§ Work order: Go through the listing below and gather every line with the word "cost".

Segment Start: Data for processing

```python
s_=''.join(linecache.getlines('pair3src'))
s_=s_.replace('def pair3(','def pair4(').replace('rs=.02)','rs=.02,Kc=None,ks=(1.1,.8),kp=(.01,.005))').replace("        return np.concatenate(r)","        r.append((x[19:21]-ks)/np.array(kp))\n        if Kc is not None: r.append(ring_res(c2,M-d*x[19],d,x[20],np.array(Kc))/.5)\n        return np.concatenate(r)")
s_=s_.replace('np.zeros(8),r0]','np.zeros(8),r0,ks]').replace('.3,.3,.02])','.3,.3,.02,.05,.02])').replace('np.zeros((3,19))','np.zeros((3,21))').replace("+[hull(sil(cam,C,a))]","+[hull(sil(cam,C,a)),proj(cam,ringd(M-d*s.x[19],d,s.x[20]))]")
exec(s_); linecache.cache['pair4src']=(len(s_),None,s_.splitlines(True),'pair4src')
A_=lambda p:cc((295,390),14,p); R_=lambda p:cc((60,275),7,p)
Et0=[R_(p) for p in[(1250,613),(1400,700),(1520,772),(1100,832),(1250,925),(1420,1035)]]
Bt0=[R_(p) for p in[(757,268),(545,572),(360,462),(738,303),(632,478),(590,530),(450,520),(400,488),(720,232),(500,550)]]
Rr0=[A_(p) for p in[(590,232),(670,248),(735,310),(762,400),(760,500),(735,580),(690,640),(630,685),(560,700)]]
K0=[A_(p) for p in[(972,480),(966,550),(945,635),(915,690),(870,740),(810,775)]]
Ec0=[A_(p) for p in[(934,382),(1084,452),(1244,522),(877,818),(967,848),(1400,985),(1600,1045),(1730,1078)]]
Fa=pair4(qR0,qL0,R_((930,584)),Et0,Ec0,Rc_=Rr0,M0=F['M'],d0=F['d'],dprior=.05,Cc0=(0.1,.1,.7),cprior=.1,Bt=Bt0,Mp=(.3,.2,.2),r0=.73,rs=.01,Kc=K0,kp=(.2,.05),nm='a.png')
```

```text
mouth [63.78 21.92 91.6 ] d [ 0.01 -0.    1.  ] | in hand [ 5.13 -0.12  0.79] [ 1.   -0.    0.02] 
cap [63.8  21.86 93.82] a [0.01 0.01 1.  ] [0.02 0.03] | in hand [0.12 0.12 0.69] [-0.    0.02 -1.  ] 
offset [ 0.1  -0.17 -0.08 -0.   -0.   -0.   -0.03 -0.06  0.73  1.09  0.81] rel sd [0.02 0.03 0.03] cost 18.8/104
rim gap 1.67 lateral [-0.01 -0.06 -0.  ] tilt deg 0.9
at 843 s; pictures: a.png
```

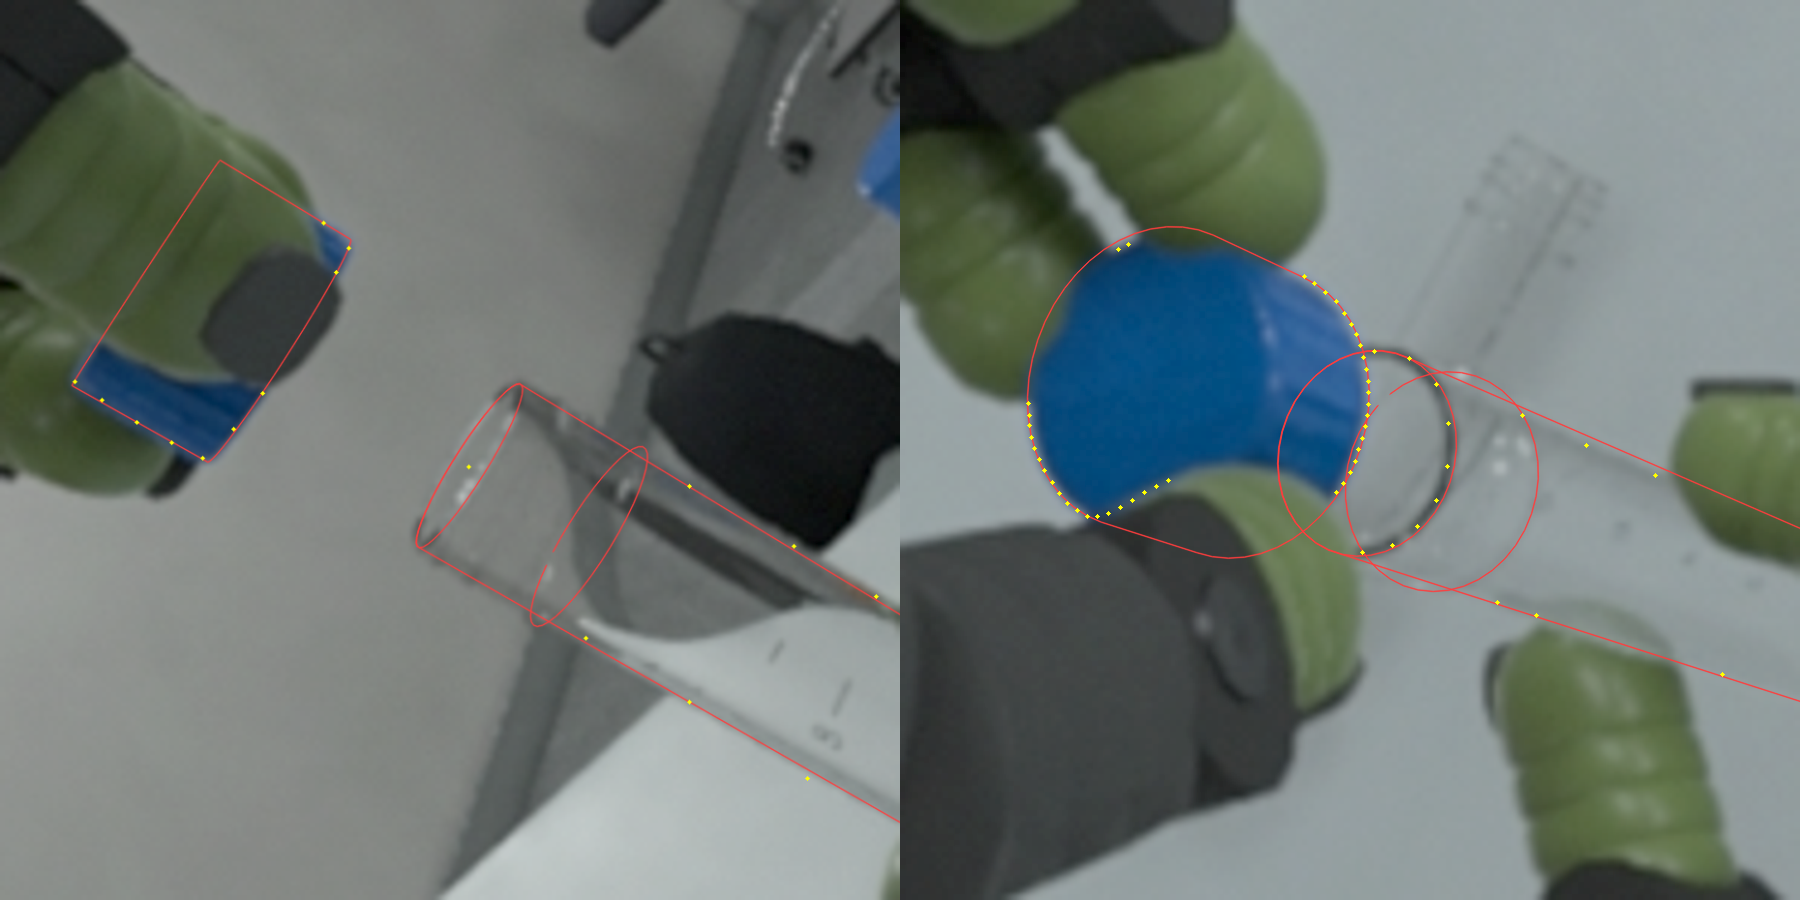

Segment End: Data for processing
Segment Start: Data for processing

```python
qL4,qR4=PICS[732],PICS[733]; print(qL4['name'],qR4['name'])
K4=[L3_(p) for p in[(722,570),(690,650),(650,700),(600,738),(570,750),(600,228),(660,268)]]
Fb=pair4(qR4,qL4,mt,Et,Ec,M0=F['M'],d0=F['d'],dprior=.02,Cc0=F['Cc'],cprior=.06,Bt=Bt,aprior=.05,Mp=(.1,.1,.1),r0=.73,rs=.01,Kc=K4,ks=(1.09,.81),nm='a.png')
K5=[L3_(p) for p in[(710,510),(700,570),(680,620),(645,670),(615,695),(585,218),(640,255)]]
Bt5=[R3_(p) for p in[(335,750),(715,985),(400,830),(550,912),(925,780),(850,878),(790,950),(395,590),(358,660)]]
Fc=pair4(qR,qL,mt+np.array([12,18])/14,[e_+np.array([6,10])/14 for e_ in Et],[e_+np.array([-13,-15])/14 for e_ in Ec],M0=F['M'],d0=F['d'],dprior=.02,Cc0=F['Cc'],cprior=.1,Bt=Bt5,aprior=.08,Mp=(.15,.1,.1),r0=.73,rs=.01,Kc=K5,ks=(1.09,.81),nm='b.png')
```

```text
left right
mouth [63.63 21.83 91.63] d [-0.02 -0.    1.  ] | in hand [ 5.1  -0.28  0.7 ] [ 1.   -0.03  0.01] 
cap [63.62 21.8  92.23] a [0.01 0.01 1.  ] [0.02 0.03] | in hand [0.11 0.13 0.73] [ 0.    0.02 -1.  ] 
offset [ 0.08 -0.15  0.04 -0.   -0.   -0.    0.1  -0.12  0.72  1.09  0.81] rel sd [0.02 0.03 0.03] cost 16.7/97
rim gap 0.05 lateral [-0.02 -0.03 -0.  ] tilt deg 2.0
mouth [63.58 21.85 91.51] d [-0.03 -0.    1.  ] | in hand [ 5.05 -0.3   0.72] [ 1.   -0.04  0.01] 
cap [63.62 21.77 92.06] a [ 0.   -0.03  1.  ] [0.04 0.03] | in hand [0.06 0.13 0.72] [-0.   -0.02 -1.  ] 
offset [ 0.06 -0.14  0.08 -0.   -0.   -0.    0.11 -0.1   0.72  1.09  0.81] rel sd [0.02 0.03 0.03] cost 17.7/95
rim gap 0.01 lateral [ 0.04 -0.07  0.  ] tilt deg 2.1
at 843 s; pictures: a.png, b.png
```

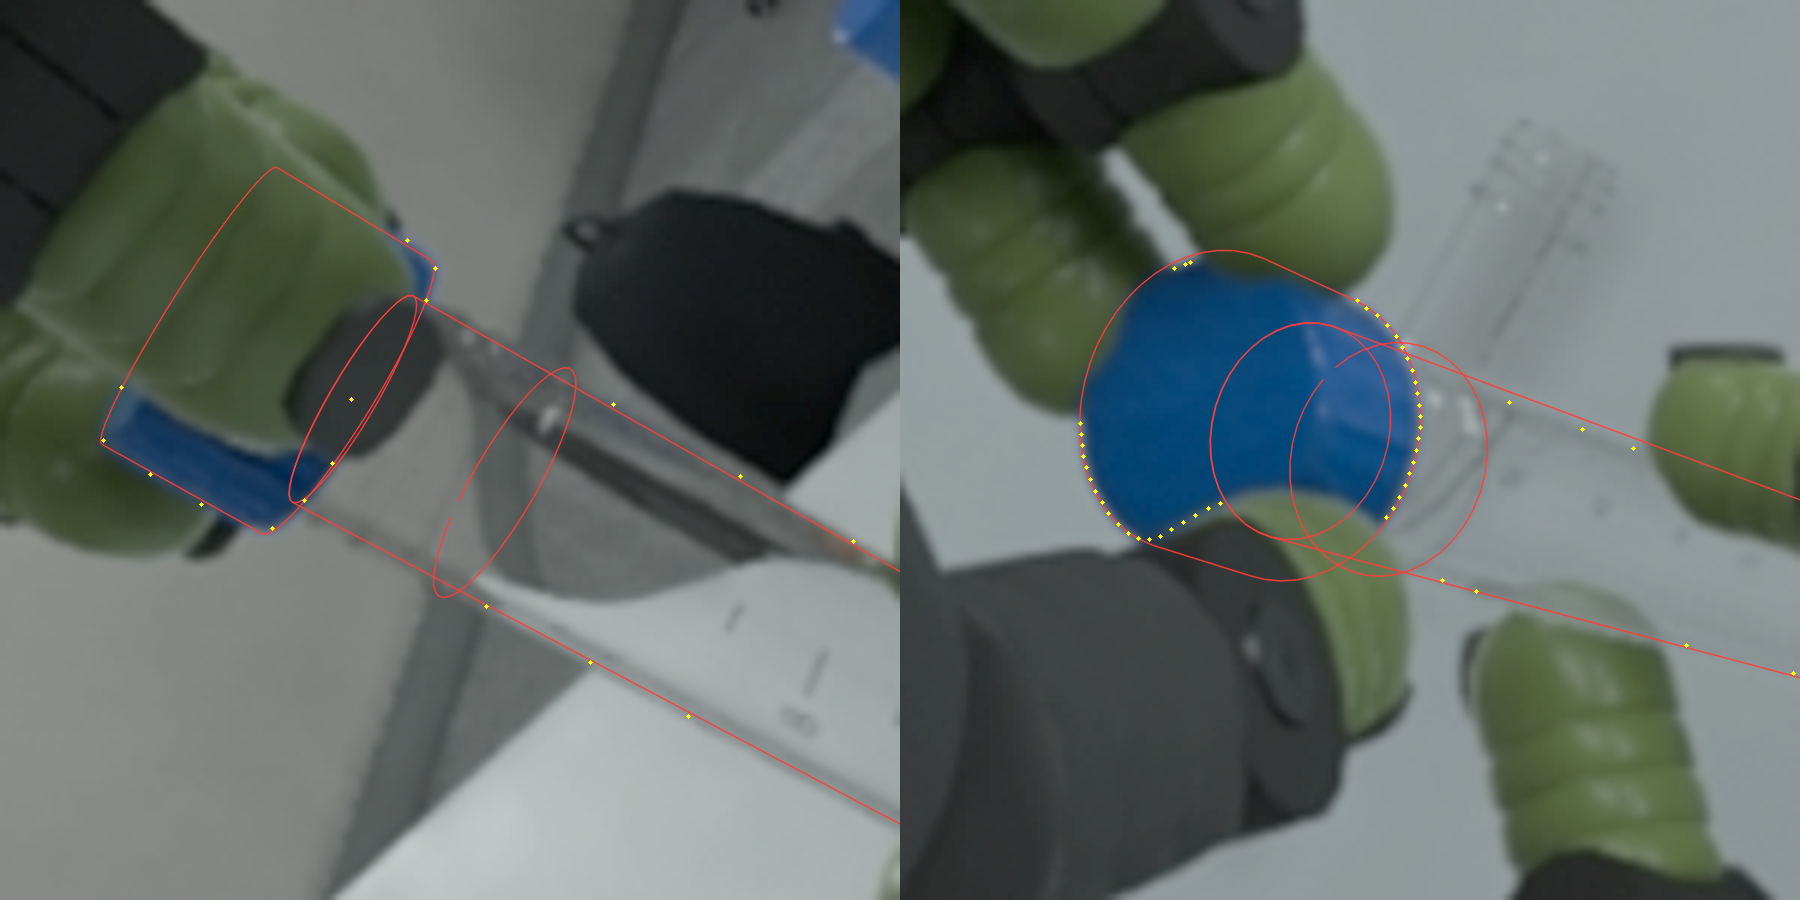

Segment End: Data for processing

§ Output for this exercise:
offset [ 0.1  -0.17 -0.08 -0.   -0.   -0.   -0.03 -0.06  0.73  1.09  0.81] rel sd [0.02 0.03 0.03] cost 18.8/104
offset [ 0.08 -0.15  0.04 -0.   -0.   -0.    0.1  -0.12  0.72  1.09  0.81] rel sd [0.02 0.03 0.03] cost 16.7/97
offset [ 0.06 -0.14  0.08 -0.   -0.   -0.    0.11 -0.1   0.72  1.09  0.81] rel sd [0.02 0.03 0.03] cost 17.7/95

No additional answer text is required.